Issues Involved: 1. Legality of the order under section 263 of the IT Act. 2. Erroneous and prejudicial nature of the AO's order under section 143(3). 3. Application of section 14A read with Rule 8D on investments. 4. Retrospective application of the explanation to section 14A inserted by Finance Act 2022. 5. Expenses incurred for making investments. 6. Assumption of incorrect facts by PCIT.
Summary:
1. Legality of the order under section 263 of the IT Act: The assessee argued that the order under section 263 passed by the PCIT is illegal, void ab initio, and not justifiable, thus deserving annulment. The Tribunal noted that the AO had conducted a detailed inquiry under the E-Assessment Scheme and accepted the returned income after verifying the details provided by the assessee.
2. Erroneous and prejudicial nature of the AO's order under section 143(3): The Tribunal observed that the AO's order was not erroneous or prejudicial to the interest of the revenue. The AO had made inquiries and verified the details regarding the expenses incurred for earning exempt income, and the assessee had sufficient own funds to cover the investments, thus no disallowance under section 14A was warranted.
3. Application of section 14A read with Rule 8D on investments: The Tribunal found that the assessee's own funds (equity and reserves) were more than the value of the investments, and no interest was paid on funds utilized for these investments. The AO had accepted this contention based on various case laws and past history of the assessee, which was upheld by the Tribunal.
4. Retrospective application of the explanation to section 14A inserted by Finance Act 2022: The Tribunal agreed with the assessee that the explanation to section 14A inserted by Finance Act 2022 is applicable prospectively from 01.04.2022 and cannot be applied retrospectively. Therefore, no disallowance under section 14A could be made for the assessment year 2018-19.
5. Expenses incurred for making investments: The Tribunal noted that the assessee had not incurred any expenses for making the investments, as these were made out of its own funds. The AO had verified and accepted this explanation, and the Tribunal found no reason to interfere with this finding.

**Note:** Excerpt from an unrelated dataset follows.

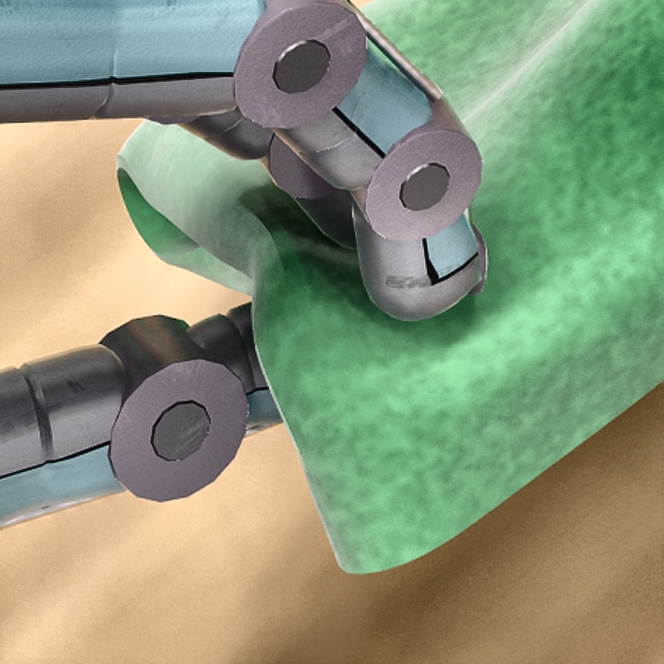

6. Assumption of incorrect facts by PCIT: The Tribunal found that the PCIT had assumed incorrect facts and relied on decisions with different facts. The PCIT had failed to consider the past history of the assessee and the fact that no expenses were incurred for earning exempt income. The Tribunal held that the revisionary order under section 263 was arbitrary and without any concrete basis.
Conclusion: The Tribunal quashed the order passed by the PCIT under section 263 of the IT Act, holding that the AO's order was not erroneous or prejudicial to the interest of the revenue. The appeal of the assessee was allowed.